Con relación a la niñez no ha cesado la Iglesia, a través de los siglos, de repetir a la humanidad las palabras de su Divino Fundador (Mar., X – 14): «Sinite parvulos venire ad me». «Dejad que los niños se acerquen a Mí».
De este amor maternal de la Iglesia a la niñez y a la juventud de ambos sexos se deriva la solicitud que siempre ha demostrado por su formación cristiana, y la energía con que en tiempos antiguos y modernos ha defendido sus derechos en orden a su educación, a la preservación de su inocencia y a la tutela de su pureza.
Baste citar el sapientísimo testimonio del Papa Pío VII en su Encíclica «Diu satis»:
«Es necesario –dice– que cuidéis de toda la grey que, como a Obispos, os ha confiado el Espíritu Santo (Act. Ap., XX – 28). Pero entre todos, reclaman para sí, especialmente, la vigilancia de vuestro amor y benevolencia paternales, vuestro interés, vuestra industria y vuestro trabajo, los niños y los jóvenes, a los que, con su ejemplo y con palabras, Jesucristo nos dejó encomendados (Mat., XIX; Marc., X; Luc., XVIII); y, para la corrupción y envenenamiento de cuyos tiernos ánimos, con toda su fuerza se empeñan los que, poniendo en ello la confianza máxima de lograr sus nefastos intentos, maquinan la destrucción del orden privado y público, y la confusión de los derechos divinos y humanos».
No se les oculta a estos conspiradores que los niños y jóvenes son como blanda cera que se puede con facilidad manejar y modelar en cualquiera forma, la cual llega a endurecerse, al pasar los años, con tal pertinacia que no admite modificación, según el vulgar conocido proverbio de los Libros Santos: «El hombre, aun cuando llegase a envejecer, no se desviará del camino que emprendió en su juventud» (Prov., XXII – 6).
No consintáis, pues, venerables Hermanos, que «los hijos de este siglo sean más prudentes en su conducta que los hijos de la luz» (Luc., XVI – 8).
Nos permitimos, amadísimos Hijos, interrumpir la cita del inmortal Pío VII, vindicador insigne de los derechos de la Iglesia, por los que fue objeto de las más terribles persecuciones, para llamaros la atención del modo como apremia con palabras gravísimas la conciencia de los Obispos acerca del cumplimiento de este deber de velar por la defensa de la fe, de la inocencia y de la pureza de costumbre de la niñez y de la juventud:
«Etiam atque etiam considerate pervestigate sedulo; odoramini, lustrate omnia».

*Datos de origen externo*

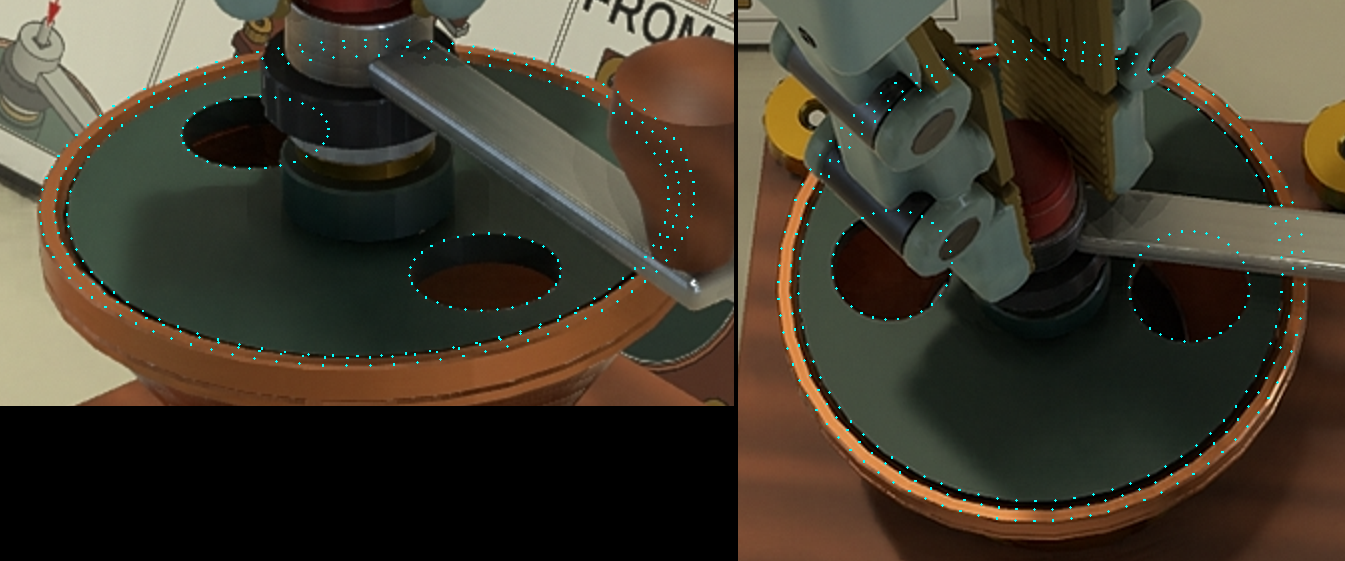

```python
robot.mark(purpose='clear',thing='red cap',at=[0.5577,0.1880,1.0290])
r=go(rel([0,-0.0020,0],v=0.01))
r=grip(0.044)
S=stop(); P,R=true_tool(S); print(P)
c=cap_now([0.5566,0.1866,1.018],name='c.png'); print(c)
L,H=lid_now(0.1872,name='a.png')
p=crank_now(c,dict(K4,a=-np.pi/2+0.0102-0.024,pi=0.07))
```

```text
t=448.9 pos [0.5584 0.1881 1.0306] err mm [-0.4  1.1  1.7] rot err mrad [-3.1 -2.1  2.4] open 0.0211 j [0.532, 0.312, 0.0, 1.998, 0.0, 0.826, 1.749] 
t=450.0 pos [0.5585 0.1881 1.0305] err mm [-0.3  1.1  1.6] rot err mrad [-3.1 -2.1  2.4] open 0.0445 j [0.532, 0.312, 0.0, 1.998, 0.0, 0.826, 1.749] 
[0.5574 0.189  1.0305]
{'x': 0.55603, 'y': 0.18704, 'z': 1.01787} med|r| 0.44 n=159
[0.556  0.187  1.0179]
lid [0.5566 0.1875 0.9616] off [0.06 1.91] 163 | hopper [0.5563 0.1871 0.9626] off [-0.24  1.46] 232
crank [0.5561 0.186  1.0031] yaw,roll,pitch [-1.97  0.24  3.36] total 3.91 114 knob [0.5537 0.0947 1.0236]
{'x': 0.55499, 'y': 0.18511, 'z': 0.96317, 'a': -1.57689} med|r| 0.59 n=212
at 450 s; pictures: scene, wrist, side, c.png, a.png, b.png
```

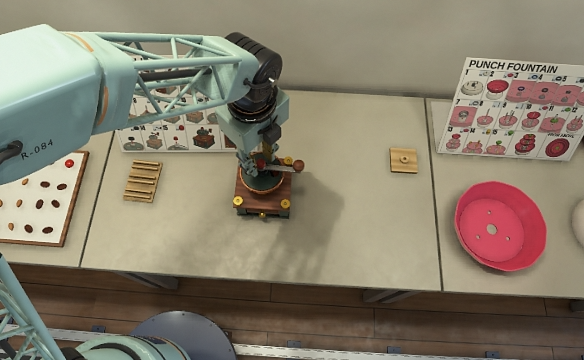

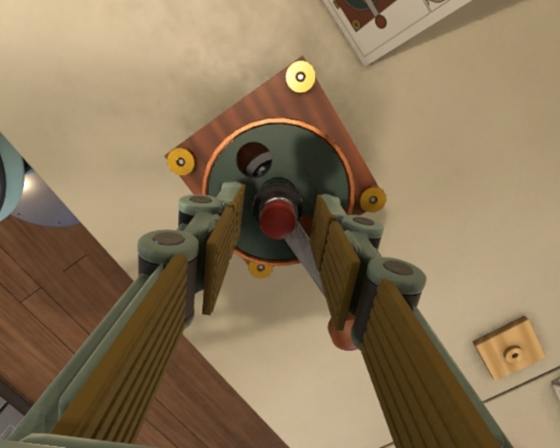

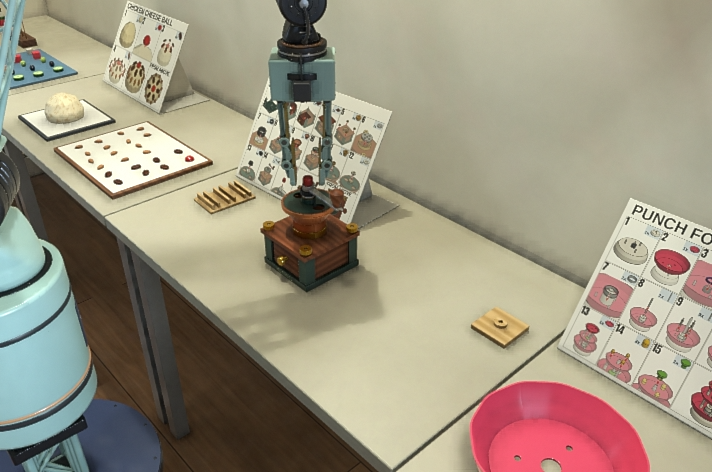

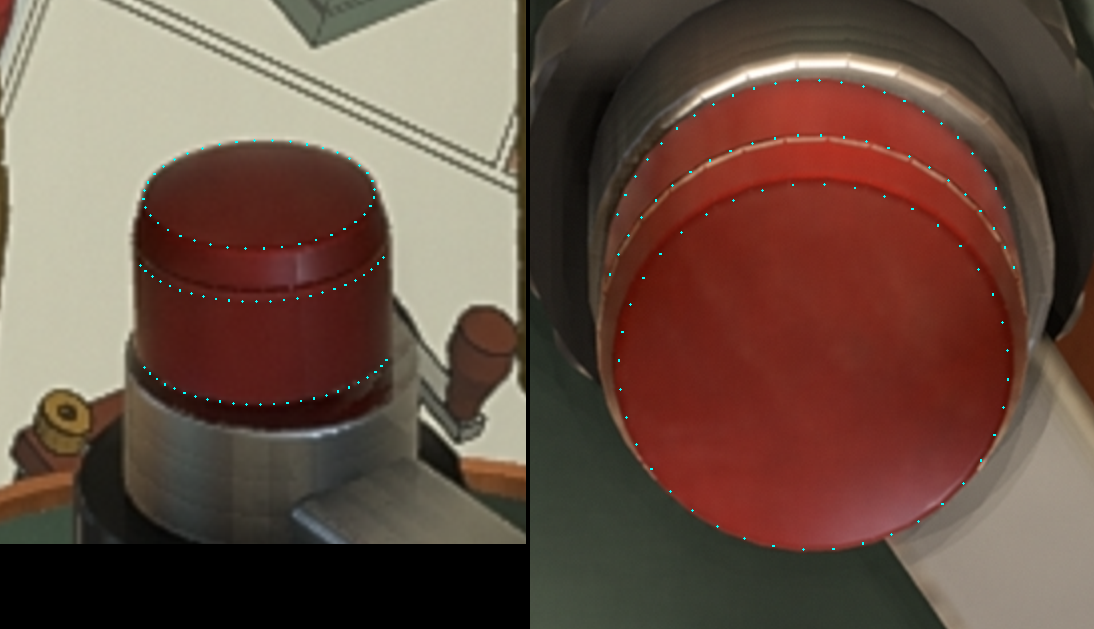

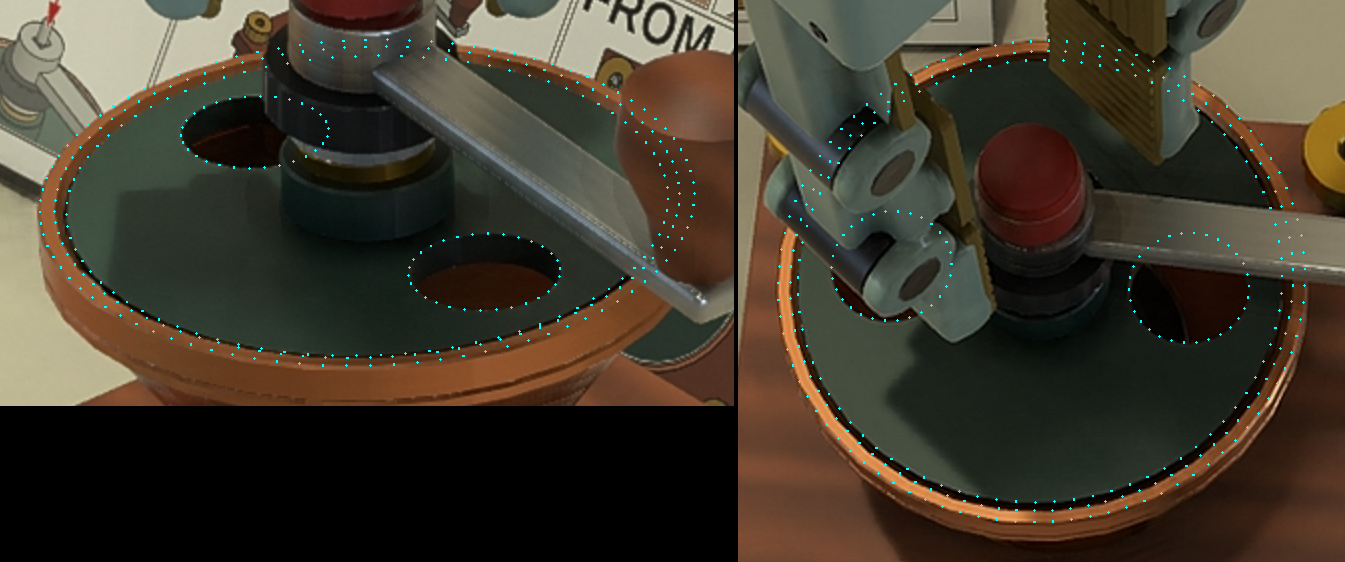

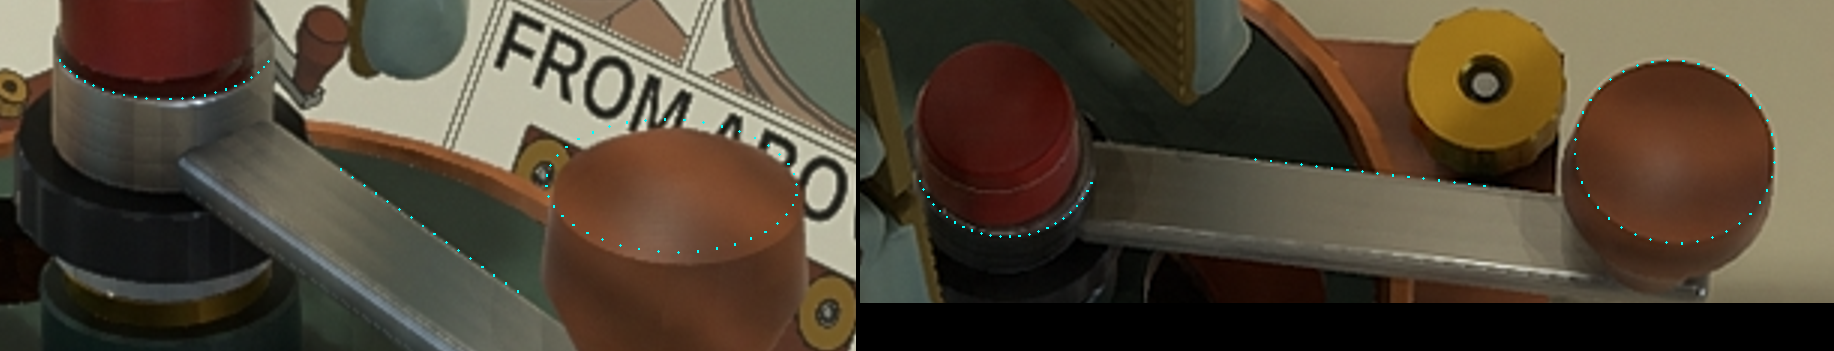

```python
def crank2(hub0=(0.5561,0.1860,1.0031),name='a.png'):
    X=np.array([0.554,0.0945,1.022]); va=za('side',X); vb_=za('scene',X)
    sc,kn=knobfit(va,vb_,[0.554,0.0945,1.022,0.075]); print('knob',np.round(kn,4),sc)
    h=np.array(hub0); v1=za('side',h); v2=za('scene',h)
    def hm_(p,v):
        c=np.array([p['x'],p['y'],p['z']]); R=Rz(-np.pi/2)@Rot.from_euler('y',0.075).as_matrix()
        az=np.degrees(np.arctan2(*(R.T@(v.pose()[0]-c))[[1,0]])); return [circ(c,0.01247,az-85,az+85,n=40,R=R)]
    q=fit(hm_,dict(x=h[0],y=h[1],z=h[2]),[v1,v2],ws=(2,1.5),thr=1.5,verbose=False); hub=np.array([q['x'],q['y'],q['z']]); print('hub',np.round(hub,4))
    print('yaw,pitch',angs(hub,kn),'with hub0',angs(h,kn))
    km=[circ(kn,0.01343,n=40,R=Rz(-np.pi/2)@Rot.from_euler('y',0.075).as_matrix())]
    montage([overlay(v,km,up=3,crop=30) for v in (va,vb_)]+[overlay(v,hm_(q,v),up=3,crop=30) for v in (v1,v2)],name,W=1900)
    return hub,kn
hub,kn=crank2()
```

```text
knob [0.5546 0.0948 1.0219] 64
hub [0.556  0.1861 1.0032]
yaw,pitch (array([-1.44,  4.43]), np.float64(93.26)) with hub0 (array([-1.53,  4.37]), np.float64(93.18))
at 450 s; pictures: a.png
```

«Con el máximo empeño consideradlo todo, investigadlo todo con diligencia, olfateadlo todo y escudriñadlo todo: a qué superiores debéis confiar el cuidado de los jóvenes en sus colegios, qué maestros se ponen al frente de sus clases, qué escuelas existan. Excluid, rechazad «a los lobos rapaces que no perdonan» a la grey de los inocentes corderos; y si alguno de ellos ha penetrado furtivamente, lanzadlo de allí, exterminadlo inmediatamente, «según la potestad que os dio el Señor para edificación»».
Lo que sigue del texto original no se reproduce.